そんな時、いつも通り遅れた時間に早川先生が教室に入ってきて意図せずして沈黙を破った。
「ごめん、ごめん寝坊して遅れちゃって・・・・・・あれ?みんなどうしたの??いつもはもっと騒がしいのに……」
早川先生の言葉が全て耳に入る前に志郎の身体は動き出していた。
勢いよく教室を飛び出し縁側を飛び越えた。早川先生が何か大声で叫んでいたが何を言っていたか分からない。
全てがどうでもよくなった。とにかくこの場から消えたかった。志郎は心臓の鼓動は速まる一方で、呼吸も荒くなっていた。裸足の足は小石を踏んづけ痛かった。とにかく走ることに必死だった。裸足の足は自然と、狐の道の先にある黒い渦を目指していた。

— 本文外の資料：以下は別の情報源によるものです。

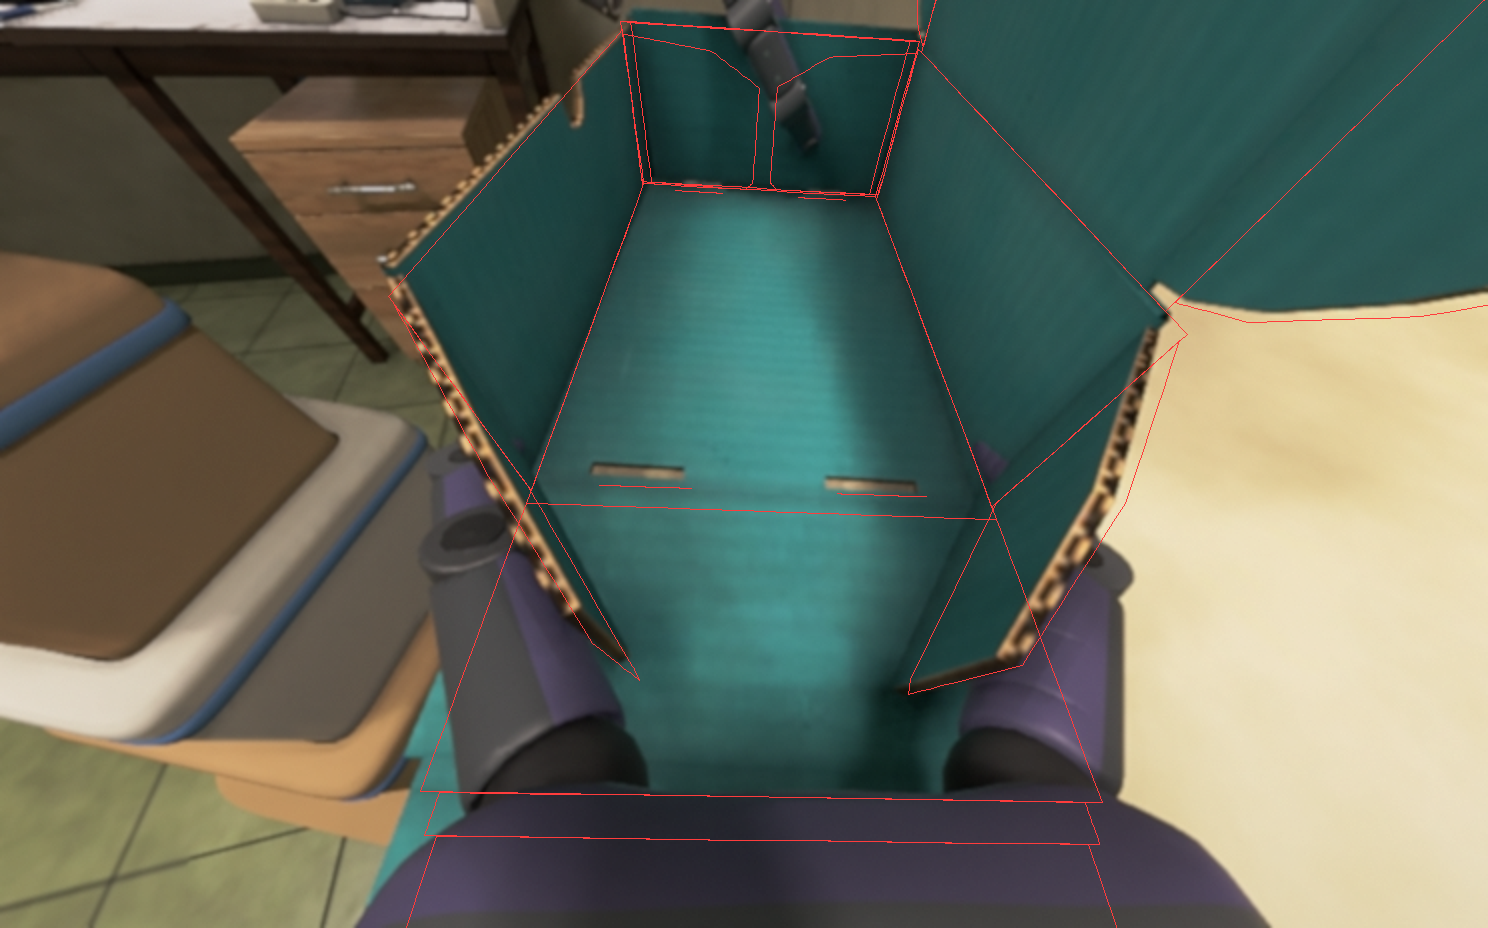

黒い渦に向かう道中は若干の開放感があった。生まれてからずっと自分を閉じ込めていた暗闇から抜け出しているような感覚があった。
志郎は自分がずっと背負ってきた重圧から逃れるかのように、この瞬間においては、痛みも、ついさきの龍太郎への暴力も、村頭としての未来も、全てが遠くなっていく気がした。黒い渦はもう目の前だった。
「志郎!早くこっちに!!」
黒い渦から狐の声が聞こえる。狐の声に安心感を感じる。今志郎が会いたいのは間違いなくあの不思議な狐なのだ。今の自分なら狐の問いにも答えられる。少しの躊躇もなく、志郎は渦の中に入っていった。